Я наклоняюсь, подвигаясь к ней ближе:
– Ты должна понять, насколько немыслимой станет моя жизнь.
– Но подумай, какой она станет, если тебе не нужно будет больше что-то скрывать.
Она тоже наклоняется вперед. Переходит на шепот. Для стороннего наблюдателя это выглядит так, будто мы с ней о чем-то секретничаем.
– Каково тебе будет тогда, а?
Такое чувство, будто я проваливаюсь в бездонную пропасть ее глаз. Ничего не могу поделать. Под прямыми солнечными лучами глаза ее кажутся огромными, дымчатыми, подвижными и мягкими, как кашемир. На мгновение в голову приходит мысль: а как бы сложилась моя жизнь, какой бы она могла быть свободной и легкой без этих отвратительных тайн и скелетов в шкафу.
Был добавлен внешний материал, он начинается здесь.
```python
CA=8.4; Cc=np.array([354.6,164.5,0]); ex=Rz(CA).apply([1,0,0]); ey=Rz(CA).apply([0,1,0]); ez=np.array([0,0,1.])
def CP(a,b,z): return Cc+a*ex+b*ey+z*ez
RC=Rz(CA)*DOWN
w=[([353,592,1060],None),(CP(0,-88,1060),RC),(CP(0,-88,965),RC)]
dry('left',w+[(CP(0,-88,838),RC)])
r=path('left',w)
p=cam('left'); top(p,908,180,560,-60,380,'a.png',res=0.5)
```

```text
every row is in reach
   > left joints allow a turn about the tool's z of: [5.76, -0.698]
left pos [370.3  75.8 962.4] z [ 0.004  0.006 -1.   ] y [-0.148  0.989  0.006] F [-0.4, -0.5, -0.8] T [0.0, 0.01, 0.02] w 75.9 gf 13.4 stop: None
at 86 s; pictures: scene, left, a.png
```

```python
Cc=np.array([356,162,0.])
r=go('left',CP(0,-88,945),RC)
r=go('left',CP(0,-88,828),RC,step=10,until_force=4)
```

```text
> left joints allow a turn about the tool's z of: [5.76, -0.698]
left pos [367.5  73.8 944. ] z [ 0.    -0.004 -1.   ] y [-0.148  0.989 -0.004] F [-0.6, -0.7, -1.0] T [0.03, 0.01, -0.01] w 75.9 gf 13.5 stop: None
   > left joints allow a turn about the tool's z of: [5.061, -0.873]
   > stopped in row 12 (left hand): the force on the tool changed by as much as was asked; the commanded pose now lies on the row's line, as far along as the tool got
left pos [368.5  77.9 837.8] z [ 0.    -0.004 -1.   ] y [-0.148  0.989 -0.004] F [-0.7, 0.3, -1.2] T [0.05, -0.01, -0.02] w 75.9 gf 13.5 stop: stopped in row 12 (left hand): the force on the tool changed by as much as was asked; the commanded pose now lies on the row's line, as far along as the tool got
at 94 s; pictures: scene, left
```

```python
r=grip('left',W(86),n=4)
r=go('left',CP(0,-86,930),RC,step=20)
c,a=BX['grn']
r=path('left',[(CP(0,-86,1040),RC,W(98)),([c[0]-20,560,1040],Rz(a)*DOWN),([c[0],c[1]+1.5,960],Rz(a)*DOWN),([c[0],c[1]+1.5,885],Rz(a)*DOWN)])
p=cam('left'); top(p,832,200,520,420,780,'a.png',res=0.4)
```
Как естественно и непринужденно текла бы она, если бы не было этого жуткого страха, что все раскроется. Как удивительно и приятно жить, когда не нужно ничего таить, с чистым сердцем смотреть в глаза людям. Просто удивительно. Но, увы, неосуществимо.
Я отрываю взгляд от нее и смотрю в окно. Там древний садовник с тяпкой пытается выполоть сорняки, пробивающиеся между потрескавшимися камнями, которыми вымощен двор. Он работает медленно, не торопясь, время от времени методично нагибается, поднимает выполотую траву и бросает ее в тележку. Проходит минута, я успокаиваюсь и снова гляжу на Орлу. Она сидит, откинувшись и вытянув ноги.
– А ты знаешь, Юан считает, что существует довольно большая вероятность того, что я Розу не убивала, – говорю я.
Она бросает на него косой взгляд:
– Да? Он все еще так считает?
– Он думает, что для случившегося могут быть и другие объяснения. Например, она могла страдать лунатизмом. Или могла выйти, чтобы поискать какую-нибудь потерянную вещь…
– Боже упаси от этих нелепых предположений. Это всего лишь мнение Юана, и пусть оно остается при нем.
– Но эти предположения не лишены оснований.
– Его там не было. Он был далеко, пьянствовал с Каллумом и остальной компанией. Разве не так, а, Юан?
Он не отвечает.
Я хватаю ее за руку:
– Но мы же непроизвольно, совсем не думая, предположили, что виновата именно я.
– Да ведь место то же самое!
– Простое совпадение.
– Я точно знаю, что и как произошло с Розой, – отмахивается она. – У меня нет абсолютно никаких сомнений. Ни единого.
В комнате становится темнее. Солнце спряталось за облака, затянувшие небо, и стены помещения тускнеют. Я застегиваю кофту на все пуговицы.
– А что стало с твоим мужем?
Она пожимает плечами:
– Тебе-то что до этого?
– Просто любопытно.
– У нас с ним не сложилось.
– Почему?
– Не сошлись характерами. Такое тоже иногда бывает, правда? – говорит она вдруг подозрительно охрипшим
голосом. – Нам показалось, что мы подходим друг другу. Оба наполовину французы. Оба обожали рок-музыку. Он был красив, такой сексапильный… – Она делает паузу. – Познакомились, а через три недели поженились, в Лас-Вегасе. Это было потрясающе, захватывающе. Прожили вместе год, а потом вдруг я поняла, что он совсем не то, чем казался. Вот так. Добавить больше нечего.– А наркотики? А тюремное заключение? – спокойно и тихо спрашиваю я.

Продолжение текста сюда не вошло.